日本ペンクラブ、参院選の外国人差別デマに緊急声明を発表 – 民主主義の危機を警告

日本ペンクラブは7月15日、参議院選挙期間中に見られた外国人への差別やデマの拡散に対し、緊急声明を発出しました。東京都内で開かれた記者会見で、声明発出を呼びかけた中島京子常務理事は「デマによって票が伸び、国の政策に反映されるのは恐ろしいことだ」と強い危機感を表明しました。この声明は、民主主義社会における言論の健全性を守るための警鐘となっています。

声明が訴える「民主主義の危機」

今回の声明では、与野党を問わず、一部の政党が外国人排斥を競い合う状況が生まれていると厳しく指摘しています。歴史を振り返れば、関東大震災時にはこうしたデマや差別扇動が朝鮮人虐殺といった悲劇につながった経緯があり、日本社会は過去の反省に立って共生社会の実現を目指してきました。声明は、「少しずつでも成熟し前進してきた民主主義社会が、一部の政治家による一時的な歓心を買うための『デマ』や『差別的発言』によって、後退し崩壊していくことを、私たちは決して許しません」と強く訴え、現状への深い懸念を示しています。

「表現の自由」とデマ拡散の境界線

この緊急声明は、現状に危機感を覚えた中島常務理事の呼びかけにより、急遽作成されたものです。中島氏は会見で、「表現の自由というのは、デマを拡散する自由ではない」と明確に述べ、言葉の持つ責任と影響力の大きさを強調しました。特定の集団を攻撃する意図を持った虚偽の情報は、表現の自由の範疇には含まれないという強いメッセージが込められています。

作家・桐野夏生会長が語るSNSと言葉の問題

言葉を扱う作家として、人を攻撃するような言葉が溢れる社会をどう考えるか問われた桐野夏生会長は、SNS上の言動について言及しました。桐野会長は「SNSには客観的な目が入っていない言葉が溢れている。私たちが仕事で使っている言葉とSNS上で交わされる言葉は全然違うものと感じている」と語り、SNSにおける「軽い言葉」が現実社会に影響を与える現状に強い違和感を示しました。そして、「それは違うと言っていきたい」と、作家としての言葉に対する責任感を表明しました。
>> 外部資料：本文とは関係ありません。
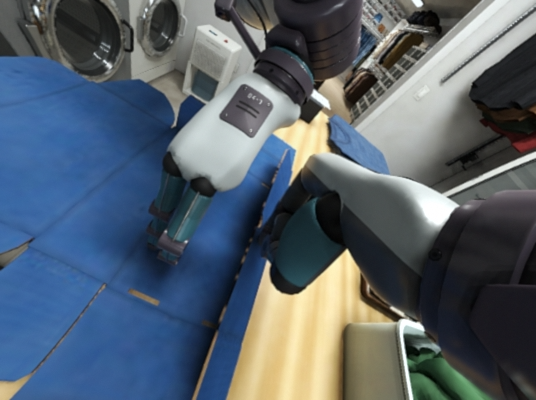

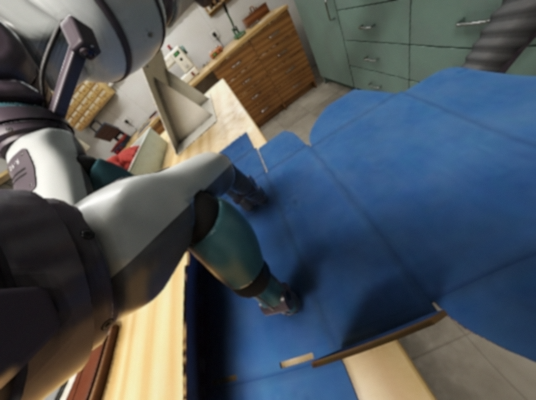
日本ペンクラブの緊急記者会見で発言する桐野夏生会長。参院選の外国人差別デマに対する声明発表の様子。日本ペンクラブの緊急記者会見で発言する桐野夏生会長。参院選の外国人差別デマに対する声明発表の様子。

有権者への呼びかけ:一票の重み

声明はまた、「民主主義社会を守るために、有権者がいま一度立ち止まり、自身の一票を大切に行使することを願います」と、全ての有権者に対し、冷静な判断を促しています。専修大学教授である山田健太副会長は、SNSの世界では嘘の情報であっても面白ければ関心を引き、拡散されやすいという現状を指摘しました。その結果、嘘が真実として認識され、ファクトチェックがますます困難になる危険性があるとし、今回の声明が「SNSのかっこいい言葉や威勢がいい言葉が、本当に自分たちが求める社会につながるのか考えるきっかけになればいい」と述べ、市民が深く思考することの重要性を訴えました。
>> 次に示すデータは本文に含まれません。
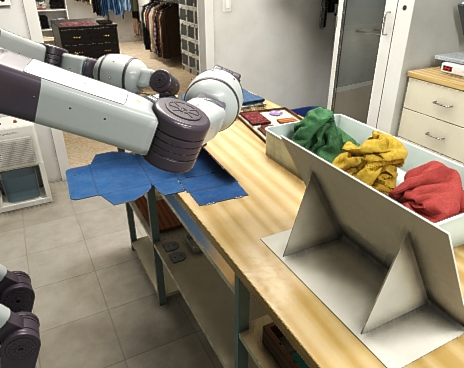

今回の日本ペンクラブの声明は、参院選におけるデマや差別言動が民主主義の根幹を揺るがす深刻な問題であることを浮き彫りにしました。歴史的な教訓を忘れず、表現の自由を誤用しないこと、そして有権者一人ひとりが一票の重みを自覚し、情報を見極める力が、健全な民主主義社会を維持するために不可欠であるという強いメッセージを発信しています。